SRIS was measured by two items (α = 0.62) that assessed how often a person has been distracted, worried, or stressed during the last six months about (1) constantly changing information systems and (2) difficult, poorly functioning IT equipment/software [11] on a five-point scale (ranging from 1 = ‘very rarely or never’ to 5 = ‘very often or constantly’). The measure has been used in studies that have included physicians and has been associated with, for example, psychological distress (Heponiemi et al., 2018; Heponiemi et al., 2019).

Nursing informatics competence

Nursing informatics competence included four competence areas: (1) terminology-based documentation, (2) patient-related digital work, (3) general IT competency, and (4) electronic documentation according to structured national headings (Kinnunen et al., 2019). The participants were asked to evaluate how well they have mastered the following competencies on a five-point scale (ranging from 1 = ‘very poorly’ to 5 = ‘very well’): documentation by using structured national headings (competency 1); supporting the patient to use electronic services (competency 2); basic IT skills (e.g. data security information retrieval, word processing) (competency 3); and electronic documentation of the patient care according to the nursing process (competency 4) (α = 0.73).

Demographic information included age, gender, and the work environment (emergency care, psychiatric and substance abuse services, specialized health care, elderly care, an outpatients department, or some other environment).

The measures used in the study are presented in full in the supplementary material (Supplement 1).

Data analysis

Multiple linear regression was used to examine the associations of SRIS and nursing informatics competence with stress and psychological distress. Analyses were conducted separately for both dependent variables (stress and psychological distress). First, as a preliminary analysis, we tested whether the possible associations of SRIS and informatics competence with stress and distress are different between NGNs and experienced nurses. This was done by combining the data from both nurse groups and included the interaction terms ‘SRIS*nurse group’ and ‘informatics competence*nurse group’ in the models predicting stress and distress. There was a significant interaction effect between nursing informatics competence and the nurse group for stress (p = 0.04) and psychological distress (p = 0.04). Therefore, the analyses were conducted separately for NGNs and experienced nurses. All models were adjusted for age, gender, and work environment. The analyses were conducted using R, version 1.2.1335.

Results

The majority of the nurses were female. NGNs were on average 31 years old and experienced nurses 45 years old. In both groups, specialized health care and elderly care were the most common work environments. Nursing informatics competence was higher (p < 0.001) and SRIS was lower (p < 0.001) among NGNs compared with experienced nurses. The groups did not vary in the level of stress or psychological distress (see Table 1

Table 1 The characteristics of the participants and descriptive statistics

The association of SRIS with stress and distress

SRIS was significantly associated with stress and distress in both NGNs and experienced nurses (see Table 2). The higher the nurses’ SRIS, the higher their stress and distress (see Fig. 1).

Table 2 The associations of independent variables with nurses’ stress and psychological distress
Fig. 1
figure1

The association of SRIS with stress and distress in NGNs and experienced nurses (no interaction by nurse group)

The association of nursing informatics competence with stress and psychological distress

Nursing informatics competence was associated with stress and distress in NGNs but not in experienced nurses (see Table 2). Lower levels of competence were associated with high levels of stress and distress in NGNs, while in experienced nurses, competence was not associated with stress or distress (see Fig. 2.).

Fig. 2
figure2

The association of nursing informatics competence with stress and distress in NGNs and experienced nurses (interaction by nurse group)

Discussion

This study examined whether SRIS and nursing informatics competence are associated with stress and psychological distress in NGNs and experienced nurses.
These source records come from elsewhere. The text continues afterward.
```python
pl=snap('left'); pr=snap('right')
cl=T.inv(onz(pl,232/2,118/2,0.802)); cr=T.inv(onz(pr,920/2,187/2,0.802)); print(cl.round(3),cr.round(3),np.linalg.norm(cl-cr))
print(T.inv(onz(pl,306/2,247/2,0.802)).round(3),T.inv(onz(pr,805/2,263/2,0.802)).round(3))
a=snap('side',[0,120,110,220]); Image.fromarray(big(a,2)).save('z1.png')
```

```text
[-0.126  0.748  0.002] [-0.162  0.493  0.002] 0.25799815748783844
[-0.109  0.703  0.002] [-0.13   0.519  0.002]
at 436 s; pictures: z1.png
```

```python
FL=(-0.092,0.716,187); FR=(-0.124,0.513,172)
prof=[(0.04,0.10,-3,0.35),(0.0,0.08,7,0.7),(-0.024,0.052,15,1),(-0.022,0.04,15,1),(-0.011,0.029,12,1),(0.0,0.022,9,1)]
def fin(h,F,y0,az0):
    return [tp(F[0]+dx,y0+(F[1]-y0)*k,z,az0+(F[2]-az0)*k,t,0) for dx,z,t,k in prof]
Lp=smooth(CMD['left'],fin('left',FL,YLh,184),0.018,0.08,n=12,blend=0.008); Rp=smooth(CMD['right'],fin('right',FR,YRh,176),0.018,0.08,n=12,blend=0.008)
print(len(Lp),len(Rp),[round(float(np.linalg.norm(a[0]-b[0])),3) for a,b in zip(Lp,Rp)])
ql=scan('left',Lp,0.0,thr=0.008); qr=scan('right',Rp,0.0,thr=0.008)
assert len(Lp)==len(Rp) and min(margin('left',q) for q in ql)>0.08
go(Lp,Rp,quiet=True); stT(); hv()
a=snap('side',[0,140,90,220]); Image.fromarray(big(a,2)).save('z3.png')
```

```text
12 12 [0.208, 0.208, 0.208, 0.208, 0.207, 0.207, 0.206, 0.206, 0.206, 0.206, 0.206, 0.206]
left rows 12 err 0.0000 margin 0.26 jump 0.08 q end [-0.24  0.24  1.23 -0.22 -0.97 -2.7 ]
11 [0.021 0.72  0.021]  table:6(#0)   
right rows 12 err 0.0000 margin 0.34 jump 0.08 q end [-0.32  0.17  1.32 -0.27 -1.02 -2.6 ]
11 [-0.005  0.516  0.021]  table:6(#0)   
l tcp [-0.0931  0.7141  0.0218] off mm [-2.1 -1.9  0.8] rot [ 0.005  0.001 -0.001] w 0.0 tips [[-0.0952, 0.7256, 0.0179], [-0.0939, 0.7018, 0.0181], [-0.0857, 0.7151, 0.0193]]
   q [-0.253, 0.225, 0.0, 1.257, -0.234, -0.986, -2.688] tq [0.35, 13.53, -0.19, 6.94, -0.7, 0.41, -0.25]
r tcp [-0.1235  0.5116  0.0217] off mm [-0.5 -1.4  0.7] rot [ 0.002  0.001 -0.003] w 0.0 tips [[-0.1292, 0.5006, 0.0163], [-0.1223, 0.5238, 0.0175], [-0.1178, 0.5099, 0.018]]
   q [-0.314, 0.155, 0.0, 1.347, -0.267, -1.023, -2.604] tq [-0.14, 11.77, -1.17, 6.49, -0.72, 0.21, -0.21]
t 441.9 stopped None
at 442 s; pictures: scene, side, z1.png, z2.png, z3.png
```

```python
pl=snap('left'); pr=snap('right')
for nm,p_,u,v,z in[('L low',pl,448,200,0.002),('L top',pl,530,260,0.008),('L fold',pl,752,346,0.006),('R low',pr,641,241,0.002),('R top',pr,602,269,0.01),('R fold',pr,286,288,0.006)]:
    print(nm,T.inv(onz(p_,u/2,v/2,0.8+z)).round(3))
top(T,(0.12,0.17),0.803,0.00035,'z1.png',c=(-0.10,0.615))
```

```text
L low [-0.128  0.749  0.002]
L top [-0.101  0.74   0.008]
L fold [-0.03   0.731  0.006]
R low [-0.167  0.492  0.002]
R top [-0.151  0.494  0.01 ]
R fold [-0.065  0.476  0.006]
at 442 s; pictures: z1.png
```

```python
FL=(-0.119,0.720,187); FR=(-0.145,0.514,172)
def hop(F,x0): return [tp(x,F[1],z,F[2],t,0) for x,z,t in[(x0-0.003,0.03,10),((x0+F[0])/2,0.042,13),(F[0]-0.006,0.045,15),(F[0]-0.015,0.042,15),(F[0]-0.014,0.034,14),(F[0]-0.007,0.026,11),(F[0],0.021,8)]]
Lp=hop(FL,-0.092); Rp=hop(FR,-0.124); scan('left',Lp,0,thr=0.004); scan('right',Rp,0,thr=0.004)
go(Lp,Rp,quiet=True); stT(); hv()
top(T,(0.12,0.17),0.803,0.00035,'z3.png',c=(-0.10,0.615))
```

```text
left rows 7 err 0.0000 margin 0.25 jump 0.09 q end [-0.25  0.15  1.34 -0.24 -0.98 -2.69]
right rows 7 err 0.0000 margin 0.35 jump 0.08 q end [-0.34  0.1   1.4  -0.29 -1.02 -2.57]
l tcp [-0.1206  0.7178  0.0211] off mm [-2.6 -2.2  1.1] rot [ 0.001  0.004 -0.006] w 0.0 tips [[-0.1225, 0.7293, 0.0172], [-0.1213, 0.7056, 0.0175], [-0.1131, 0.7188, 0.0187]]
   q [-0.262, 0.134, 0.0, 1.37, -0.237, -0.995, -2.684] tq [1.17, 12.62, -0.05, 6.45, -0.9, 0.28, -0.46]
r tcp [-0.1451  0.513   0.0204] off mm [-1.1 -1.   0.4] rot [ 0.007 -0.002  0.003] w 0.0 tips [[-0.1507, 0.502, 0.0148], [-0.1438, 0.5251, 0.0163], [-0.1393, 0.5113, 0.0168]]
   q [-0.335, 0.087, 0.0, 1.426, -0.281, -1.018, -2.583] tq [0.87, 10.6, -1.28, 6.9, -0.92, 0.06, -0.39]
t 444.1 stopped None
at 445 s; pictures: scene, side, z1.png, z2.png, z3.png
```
Our results showed that high SRIS was associated with high stress and distress in both groups. High nursing informatics competence, in turn, was associated with low levels of stress and distress in NGNs, but not among experienced nurses.

According to our results, SRIS appears to be a source of stress and psychological distress for nurses, regardless of the stage of their career. A previous study by Harris et al. (2018) has similarly found that stress due to electronic health record use may be associated with nurses’ burnout symptoms. Nurses are known to experience stress, especially in the implementation phase of new information systems [47], and this most likely occurs due to the high workload and lack of time that are typical barriers to the adoption and acceptance of the systems [48]. In our study, the SRIS levels were significantly higher for experienced nurses than for NGNs, but were still at a moderate level in both groups compared with, for example, the SRIS levels for Finnish physicians [14, 15]. Moreover, long experience with the use of information systems has been associated with lower SRIS levels in physicians, not the other way around [14]. The difference in nurses’ SRIS values can be partly explained by the fact that a significant proportion of NGNs represent a generation that is familiar with using a wide range of technologies, both in their studies and in their leisure time [49]. On the other hand, the widespread use of technology (e.g. in social interaction and knowledge sharing) does not directly indicate the ability to use these skills in academic or professional activities exists [41]. Nevertheless, NGNs attitudes and perceived self-efficacy in information and communication technology, and their understanding of its benefits appear to be higher than that of nurses with more experience and age [50, 51]. This may to some extent protect NGNs from SRIS in the workplace, but our results suggest that SRIS still affects their well-being.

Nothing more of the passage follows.